Tegelijkertijd is Dagda de druïde god Ruad Rofhessa (Ruaidh Rofhessa - "Rood van perfecte wetenschap") [538 - De naam "Eohaid" gaat terug op de combinatie "Ivo-catus", "vechten met een taxus", zo'n bijnaam van Dagda is erg belangrijk en niet in tegenspraak voor zijn waardigheid als druïde god, zie Eriu, V, 8, 16: "Zij (Tuatha de Dannan) hadden een god van het druïdisme, de grote Dagda, aangezien hij de meest goddelijke is."] "Mijn god is vóór alle andere goden …" zegt Mog Ruith.

Image
Image

Buiten tijd en ruimte leiden de inwoners van het "Land van de Jeugd" een gelukkig leven zonder zorgen en fouten.

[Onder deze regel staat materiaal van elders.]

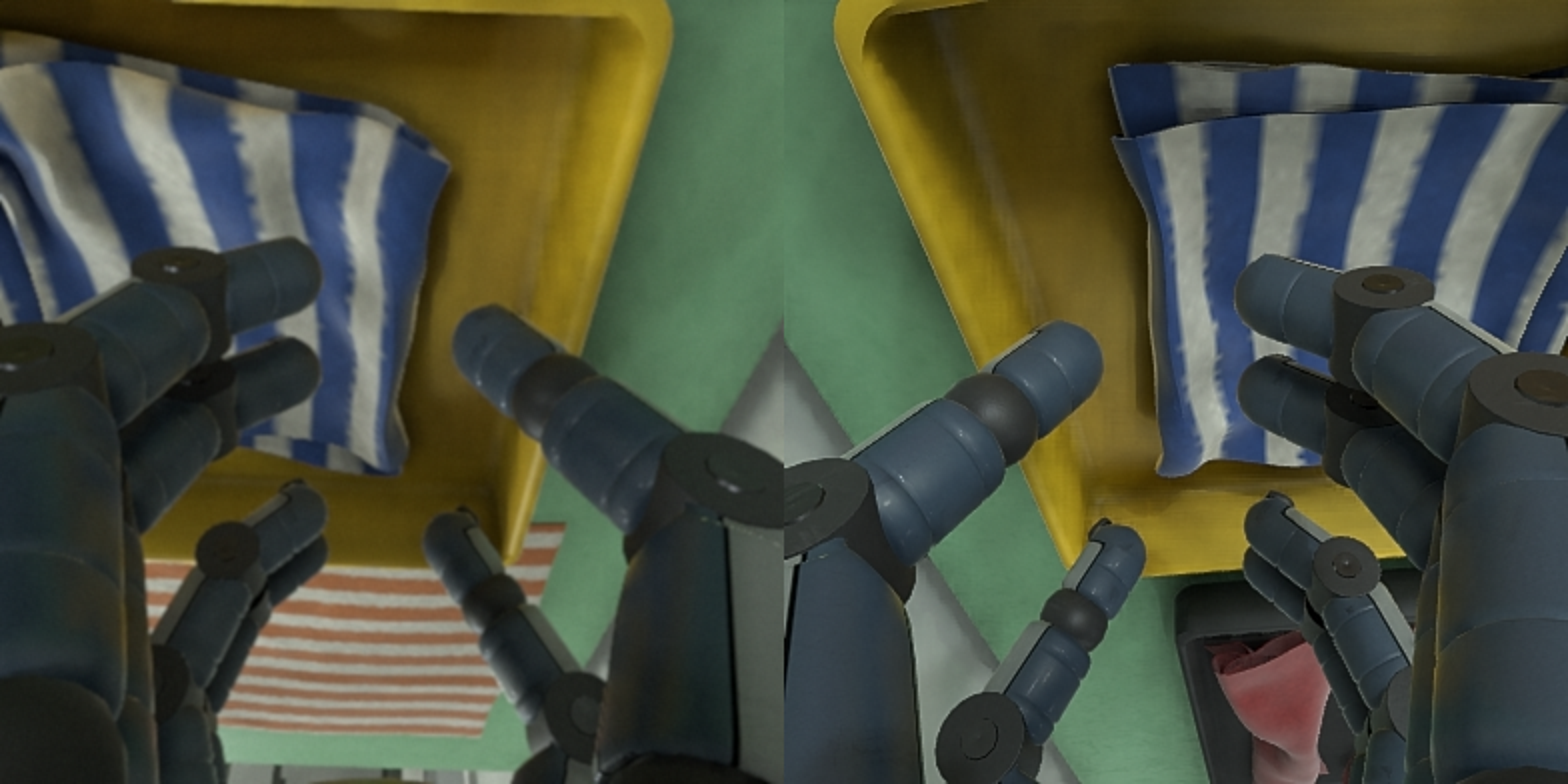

Ze worden niet bedreigd door de "triade van rampen" die J. Dumézil bestudeerde [539 - Latomus, 14, 173 sqq.] En het einde van de wereld. Niettemin voorspelden de druïden een catastrofe die ze niet konden of wilden voorkomen: "Op een dag zullen vuur en water zegevieren." [540 - Strabo, IV, 4.] Zal dit het einde van de wereld zijn of het einde van een cyclus? Aan het einde van de "Slag om de Mag Tuired" (§ 167) profeteert de godin van de oorlog: "Ik zal het licht dat mij dierbaar is niet zien.